Die Woche – klare Kante zeigen und selbstbestimmt lieben
Ich war nie ein Freund von Gesäusel, Geschwätz und Meinungsmache. Nur – bis vor ein paar Jahren hielt sich das alles in Grenzen. Man wusste, wo was stand und welche Medien man erst nehmen konnte und welche nicht. Wir konnten plumpe Werbung, wohlwollende Berichterstattung, objektive Berichte und eiskalte Analyse auseinanderhalten. Und heute? Wer kann es noch?
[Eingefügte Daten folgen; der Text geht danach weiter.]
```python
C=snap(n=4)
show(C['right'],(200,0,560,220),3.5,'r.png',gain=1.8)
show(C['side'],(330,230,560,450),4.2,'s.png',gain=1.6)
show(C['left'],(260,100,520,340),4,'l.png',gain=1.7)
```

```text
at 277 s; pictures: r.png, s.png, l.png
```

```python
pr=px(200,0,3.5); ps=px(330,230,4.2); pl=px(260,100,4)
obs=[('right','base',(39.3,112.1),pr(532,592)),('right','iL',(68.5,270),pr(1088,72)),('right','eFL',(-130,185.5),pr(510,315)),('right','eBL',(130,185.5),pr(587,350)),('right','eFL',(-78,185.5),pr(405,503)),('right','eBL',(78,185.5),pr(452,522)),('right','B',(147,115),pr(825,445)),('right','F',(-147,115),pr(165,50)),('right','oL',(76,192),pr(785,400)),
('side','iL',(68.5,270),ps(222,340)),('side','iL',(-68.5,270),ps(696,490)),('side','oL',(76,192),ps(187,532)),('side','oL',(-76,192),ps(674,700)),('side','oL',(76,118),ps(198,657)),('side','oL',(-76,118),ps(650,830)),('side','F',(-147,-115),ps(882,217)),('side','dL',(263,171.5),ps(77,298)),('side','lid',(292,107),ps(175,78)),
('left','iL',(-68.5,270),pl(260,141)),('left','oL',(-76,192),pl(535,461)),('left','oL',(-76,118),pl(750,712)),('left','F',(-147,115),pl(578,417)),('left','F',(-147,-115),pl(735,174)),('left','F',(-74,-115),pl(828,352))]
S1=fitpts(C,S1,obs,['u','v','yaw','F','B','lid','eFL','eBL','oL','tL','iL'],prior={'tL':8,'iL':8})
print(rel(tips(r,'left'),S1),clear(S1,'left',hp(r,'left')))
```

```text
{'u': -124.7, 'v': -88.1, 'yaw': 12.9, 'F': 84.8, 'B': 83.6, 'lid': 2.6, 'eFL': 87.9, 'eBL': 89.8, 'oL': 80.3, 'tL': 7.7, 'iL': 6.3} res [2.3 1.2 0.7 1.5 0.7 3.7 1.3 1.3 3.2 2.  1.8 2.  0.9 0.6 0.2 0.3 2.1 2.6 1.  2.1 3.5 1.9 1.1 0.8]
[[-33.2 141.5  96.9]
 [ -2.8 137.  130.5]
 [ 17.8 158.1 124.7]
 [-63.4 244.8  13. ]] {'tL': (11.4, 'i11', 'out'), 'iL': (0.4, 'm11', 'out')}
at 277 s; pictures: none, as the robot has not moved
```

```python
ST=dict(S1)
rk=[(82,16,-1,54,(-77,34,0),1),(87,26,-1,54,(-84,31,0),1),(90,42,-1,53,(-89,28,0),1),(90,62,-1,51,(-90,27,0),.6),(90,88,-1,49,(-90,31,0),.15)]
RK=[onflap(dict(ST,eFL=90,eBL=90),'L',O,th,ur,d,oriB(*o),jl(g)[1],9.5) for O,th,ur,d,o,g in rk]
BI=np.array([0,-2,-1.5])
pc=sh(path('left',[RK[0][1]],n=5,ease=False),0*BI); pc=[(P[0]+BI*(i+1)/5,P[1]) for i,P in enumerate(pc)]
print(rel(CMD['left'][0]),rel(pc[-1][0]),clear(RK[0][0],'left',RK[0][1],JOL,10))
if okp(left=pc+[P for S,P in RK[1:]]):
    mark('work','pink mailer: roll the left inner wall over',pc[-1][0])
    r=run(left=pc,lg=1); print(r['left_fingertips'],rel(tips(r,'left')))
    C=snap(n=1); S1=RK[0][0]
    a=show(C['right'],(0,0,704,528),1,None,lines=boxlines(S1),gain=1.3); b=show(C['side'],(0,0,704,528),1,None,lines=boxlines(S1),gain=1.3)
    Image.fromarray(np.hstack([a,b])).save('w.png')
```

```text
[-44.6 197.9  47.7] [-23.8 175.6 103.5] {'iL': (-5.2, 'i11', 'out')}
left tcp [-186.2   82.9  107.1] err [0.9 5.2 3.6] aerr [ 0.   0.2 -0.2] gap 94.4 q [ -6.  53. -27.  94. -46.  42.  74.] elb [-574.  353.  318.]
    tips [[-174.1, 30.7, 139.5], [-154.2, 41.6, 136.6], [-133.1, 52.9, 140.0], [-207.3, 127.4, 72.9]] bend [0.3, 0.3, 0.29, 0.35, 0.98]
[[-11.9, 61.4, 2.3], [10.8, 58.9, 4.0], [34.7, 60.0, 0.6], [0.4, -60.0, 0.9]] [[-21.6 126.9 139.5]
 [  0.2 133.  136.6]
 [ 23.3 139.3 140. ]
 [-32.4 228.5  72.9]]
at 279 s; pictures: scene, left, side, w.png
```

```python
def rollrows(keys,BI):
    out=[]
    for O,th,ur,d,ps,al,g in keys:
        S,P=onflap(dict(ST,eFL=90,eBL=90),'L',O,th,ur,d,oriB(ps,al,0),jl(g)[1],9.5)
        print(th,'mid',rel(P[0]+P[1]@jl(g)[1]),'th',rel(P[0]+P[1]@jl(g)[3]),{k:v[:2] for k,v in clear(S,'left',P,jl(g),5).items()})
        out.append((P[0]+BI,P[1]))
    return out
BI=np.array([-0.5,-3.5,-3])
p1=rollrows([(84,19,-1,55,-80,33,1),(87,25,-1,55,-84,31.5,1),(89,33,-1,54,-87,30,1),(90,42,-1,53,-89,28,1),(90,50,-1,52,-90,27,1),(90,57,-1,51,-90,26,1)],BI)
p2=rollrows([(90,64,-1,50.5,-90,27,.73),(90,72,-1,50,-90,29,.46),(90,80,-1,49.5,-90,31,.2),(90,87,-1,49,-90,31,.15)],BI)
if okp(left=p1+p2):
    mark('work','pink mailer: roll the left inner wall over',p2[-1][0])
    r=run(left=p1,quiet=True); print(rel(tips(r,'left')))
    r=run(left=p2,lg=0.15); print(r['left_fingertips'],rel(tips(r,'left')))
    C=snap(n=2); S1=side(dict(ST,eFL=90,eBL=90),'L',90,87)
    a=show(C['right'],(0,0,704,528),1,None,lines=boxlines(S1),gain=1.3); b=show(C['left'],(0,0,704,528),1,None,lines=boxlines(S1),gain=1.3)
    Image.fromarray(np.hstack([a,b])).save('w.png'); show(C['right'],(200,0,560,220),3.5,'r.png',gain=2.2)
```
Meinungen können die Wahrheit vernebeln
Meinungen beherrschen die Welt. Zu Trump, zum Brexit, zur Liebe, zum Sex, sogar zum Menschsein. Sehen Sie und Meinungen entstehen, wo Faktenwissen fehlt. Einmal, weil es nicht vorhanden ist, und dann, weil es zu kompliziert erscheint, sich damit zu beschäftigen. Das ist schon in der Politik gefährlich, aber im „normalen Leben“, speziell in Liebe, Lust und Leidenschaft, trifft es uns unmittelbar. Wir könnten fast alles darüber wissen und beurteilen, wenn wir einige Fakten kennen würden und tief in uns hineinhorchten, was wir wirklich anstreben. Klare Kante: Selbst bestimmt leben hat Sinn.
Liebeskultur und Leitkultur
Dann war der deutsche Innenminister. Am Beispiel seines jüngsten BILD-Auftritts können Sie erkennen, wie öffentlich Meinungen vertreten werden, die als Tatsachen via BILD verbreitet werden. Ich habe versucht, Sie anzuregen, sich mal über „Die deutsche Liebeskultur“ Gedanken zu machen – und Sie werden voraussichtlich festgestellt haben, wie blödsinnig das ist. Nun ahnen Sie vielleicht auch, wie dumm der Gedanken an eine „Deutsche Leitkultur“ ist. Klare Kante – wir sollten nicht jenen folgen, die uns eine Kultur überstülpen wollen – wir wissen sehr gut, was unsere Kultur ist.
Partnersuche – Spielräume lassen statt starr nach vorne blicken
Ja, ja … wir haben alle mal das Märchen vom Rotkäppchen gelesen, nicht wahr? Wer es für „deutsch“ hält, sollte sich sein Schulgeld wiedergeben lassen – es ist eine gereinigte Version eines französischen Märchens. Doch was wir verinnerlicht haben könnten, ist dies: „Gehe nicht vom Weg ab, sonst frisst dich der Wolf!“ Und so gehen etliche Männer (und vor allem Frauen) den Weg des Rotkäppchens bei der Partnersuche: „Ja nicht vom Weg abkommen.“ Na schön, aber dann gibt es auch keine Blumen. Und mit Wölfen und Wölfinnen in gezähmter Form werden Sie ja wohl zurechtkommen, oder? Übrigens gilt dies nicht nur für Menschen um die 30, sondern auch für solche zwischen 31 und 50 Jahren.
Beratung – sinnvoll oder populistisch?
Es klingt wie Selbstkritik, und das mag sie teilweise auch sein. Aber die Beratungsbranche bei Liebe, Lust und Sex kämpft mit harten Bandagen und verbreitet Meinungen aller Art – was im Prinzip ihr gutes Recht ist. Man will schließlich von Kursen, Büchern und dergleichen leben können. Die Frage ist nur: Wie viel Unterhaltungswert steckt darin und wie viel gesicherte Tatsachen sind darin enthalten? Ich weiß sicher, dass es nur einige Tatsachen gibt, auf die man sich berufen kann, aber unendlich viele Meinungen und Behauptungen.
Ein Wort zur Pressefreiheit
Es gibt sie noch, die Pressefreiheit. Jedenfalls hier in Deutschland, und sie wird selten angezweifelt. Sie ist die Voraussetzung für die Meinungsbildung, auch wenn manchmal ungesicherte Meinungen verbreitet werden. Und weil das so ist, muss jeder Schüler lernen, wie die Presse funktioniert – und zwar detailliert. Wer „Lügenpresse“ schreit, war offenbar nicht auf der Schule.